Share this article

How a Nobel-Winning Discovery Is Transforming Autoimmune Disease Treatment

 

“This is not a pill you’ll take every day. It is not a product you’re going to inject every week or every month or every three months. When we dial this in — and I will say when rather than if — this should be a curative protocol. We should have the ability to reset someone’s immune system so they will not need another drug long-term… The goal is that you’ll get this drug once.” — Dr. Fred Ramsdell, 2025 Nobel Laureate in Physiology or Medicine


Dr. Fred Ramsdell shared this powerful vision on our Autoimmune Voices: Threads of Hope podcast.

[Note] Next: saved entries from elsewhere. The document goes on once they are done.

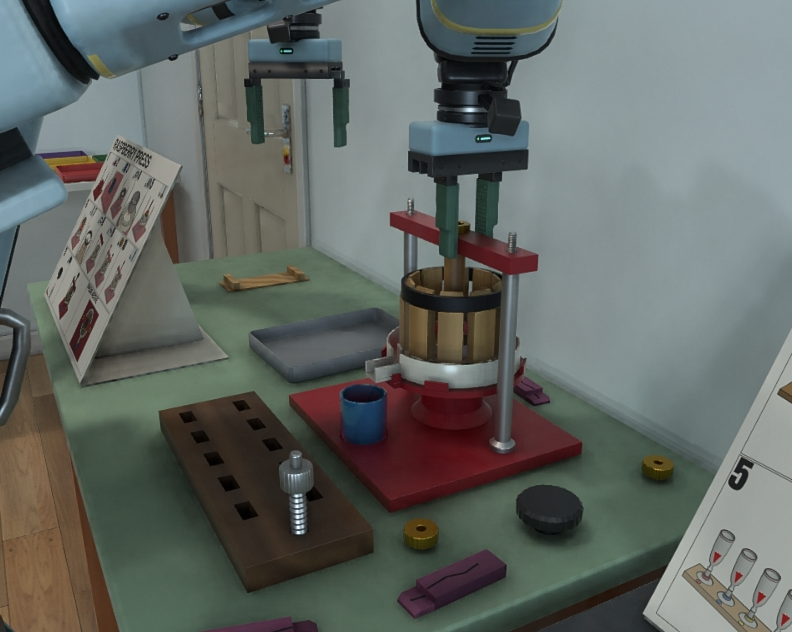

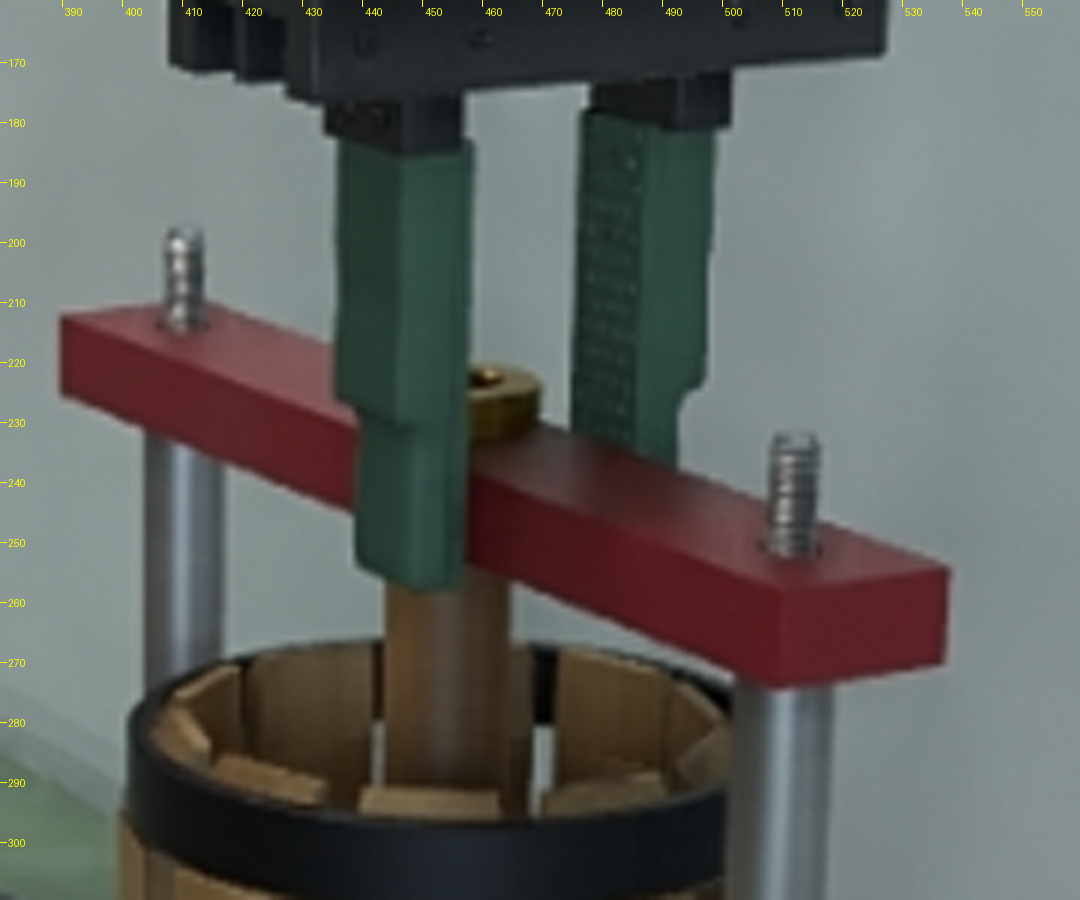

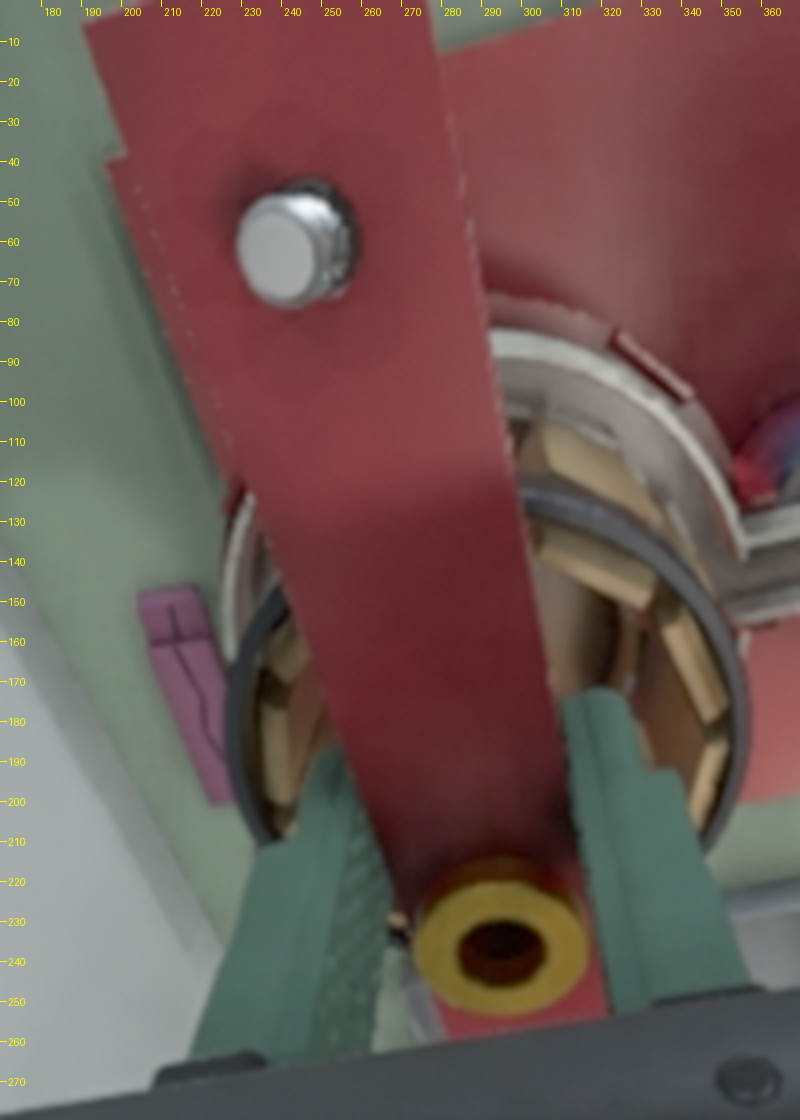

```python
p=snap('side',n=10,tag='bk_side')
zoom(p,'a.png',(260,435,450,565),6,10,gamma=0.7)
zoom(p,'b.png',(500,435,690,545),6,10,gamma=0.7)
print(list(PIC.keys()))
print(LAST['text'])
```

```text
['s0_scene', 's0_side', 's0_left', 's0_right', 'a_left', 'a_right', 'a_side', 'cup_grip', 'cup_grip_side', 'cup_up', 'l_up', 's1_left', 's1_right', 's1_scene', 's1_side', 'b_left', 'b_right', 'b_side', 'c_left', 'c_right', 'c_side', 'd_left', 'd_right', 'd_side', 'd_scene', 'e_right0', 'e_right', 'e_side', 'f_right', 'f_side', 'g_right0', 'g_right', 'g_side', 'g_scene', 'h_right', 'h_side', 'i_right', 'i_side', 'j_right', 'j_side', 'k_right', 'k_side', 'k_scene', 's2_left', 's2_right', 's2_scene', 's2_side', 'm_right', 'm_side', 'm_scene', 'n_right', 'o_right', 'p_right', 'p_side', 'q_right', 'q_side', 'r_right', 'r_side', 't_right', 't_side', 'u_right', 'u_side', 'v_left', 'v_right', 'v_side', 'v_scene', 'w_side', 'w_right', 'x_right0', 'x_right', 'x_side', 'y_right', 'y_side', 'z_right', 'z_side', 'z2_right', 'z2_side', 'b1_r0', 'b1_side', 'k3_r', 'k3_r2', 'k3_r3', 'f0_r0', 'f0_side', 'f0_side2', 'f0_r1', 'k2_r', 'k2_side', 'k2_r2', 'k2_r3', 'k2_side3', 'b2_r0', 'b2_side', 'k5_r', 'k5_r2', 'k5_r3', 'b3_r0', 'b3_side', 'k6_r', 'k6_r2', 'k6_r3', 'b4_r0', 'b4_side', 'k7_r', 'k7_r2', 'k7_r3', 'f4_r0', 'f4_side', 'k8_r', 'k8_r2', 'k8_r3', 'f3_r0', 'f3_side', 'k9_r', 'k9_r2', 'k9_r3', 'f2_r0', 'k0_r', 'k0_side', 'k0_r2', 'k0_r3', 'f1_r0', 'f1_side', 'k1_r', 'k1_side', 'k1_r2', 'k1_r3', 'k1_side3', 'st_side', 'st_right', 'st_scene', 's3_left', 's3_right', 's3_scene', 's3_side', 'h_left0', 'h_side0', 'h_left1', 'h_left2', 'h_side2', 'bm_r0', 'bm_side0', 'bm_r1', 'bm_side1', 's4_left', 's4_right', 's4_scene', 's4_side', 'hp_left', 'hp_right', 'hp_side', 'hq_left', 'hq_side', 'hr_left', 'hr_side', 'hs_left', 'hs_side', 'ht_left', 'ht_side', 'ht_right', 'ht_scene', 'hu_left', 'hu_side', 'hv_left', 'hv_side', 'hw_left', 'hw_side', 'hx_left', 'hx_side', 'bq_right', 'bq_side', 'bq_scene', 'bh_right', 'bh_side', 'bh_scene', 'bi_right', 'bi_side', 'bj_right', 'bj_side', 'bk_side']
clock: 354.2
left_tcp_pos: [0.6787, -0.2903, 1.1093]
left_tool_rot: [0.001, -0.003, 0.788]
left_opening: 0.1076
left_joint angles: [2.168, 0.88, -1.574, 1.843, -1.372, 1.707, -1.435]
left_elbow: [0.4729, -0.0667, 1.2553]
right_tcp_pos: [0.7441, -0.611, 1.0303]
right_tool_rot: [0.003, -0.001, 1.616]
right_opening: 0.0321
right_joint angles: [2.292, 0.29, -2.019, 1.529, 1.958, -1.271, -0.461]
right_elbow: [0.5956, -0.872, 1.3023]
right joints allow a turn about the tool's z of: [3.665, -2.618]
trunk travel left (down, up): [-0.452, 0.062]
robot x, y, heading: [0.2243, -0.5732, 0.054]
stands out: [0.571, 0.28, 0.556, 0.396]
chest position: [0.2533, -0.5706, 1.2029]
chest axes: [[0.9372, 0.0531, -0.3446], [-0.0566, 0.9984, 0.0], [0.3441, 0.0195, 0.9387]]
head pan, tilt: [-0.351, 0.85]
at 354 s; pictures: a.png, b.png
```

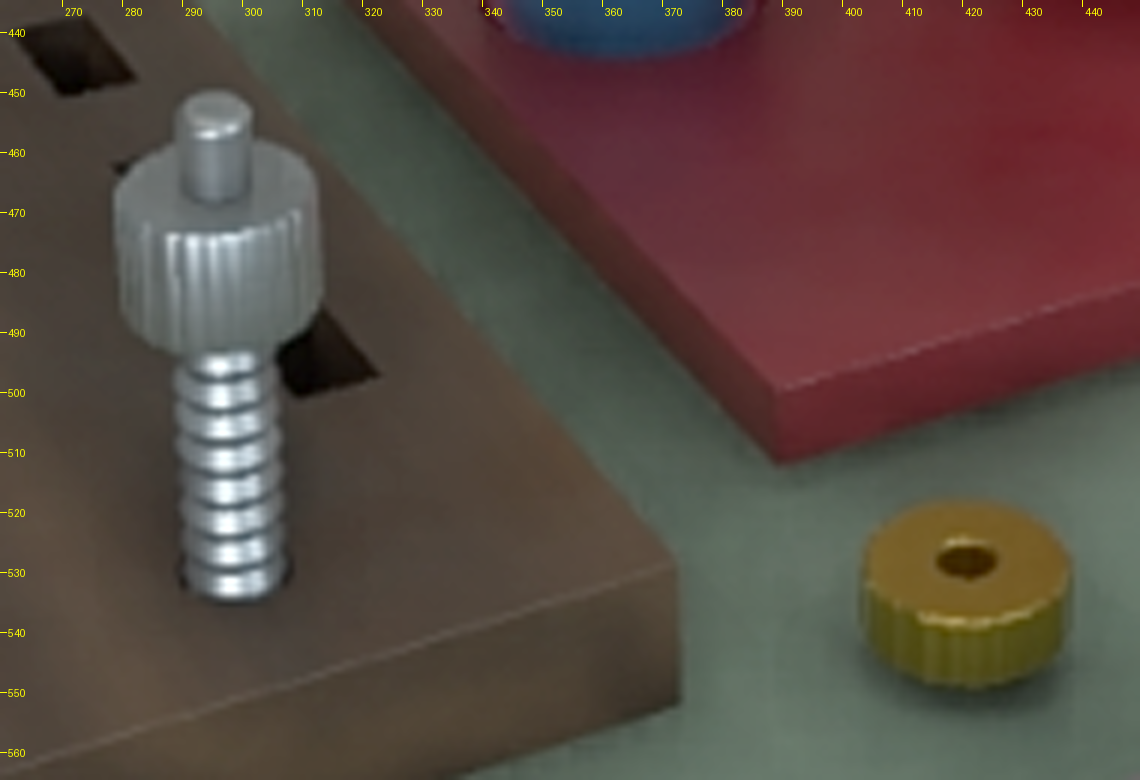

For people living with autoimmune disease, words like “curative” and “one-time treatment” can feel almost too good to be true.

Yet, for the first time, researchers believe it is actually possible.

This year’s Nobel Prize in Physiology or Medicine honors Dr. Mary Brunkow, Dr. Ramsdell, and Dr. Shimon Sakaguchi for discoveries that transformed our understanding of autoimmune disease. Together, they uncovered the FOXP3 gene — the “master switch” for special immune cells called regulatory T cells (Tregs). These tiny but powerful cells prevent the immune system from turning against the body.

Their work revealed the biological system responsible for keeping the immune system in balance. And now it is guiding the development of groundbreaking therapies that could restore that balance.

The Immune System: Two Teams, One Goal
During the podcast, our host, Dr. Nina Luning Prak, helped break down how the immune system works.

We have two major immune defenses:

The Innate Immune System (The First Responders)

  • Acts within seconds or minutes
  • Recognizes general threats like bacteria or injuries
  • Creates fast protective barriers
  • Think of it as the body’s emergency defense team.

The Adaptive Immune System (The Specialists)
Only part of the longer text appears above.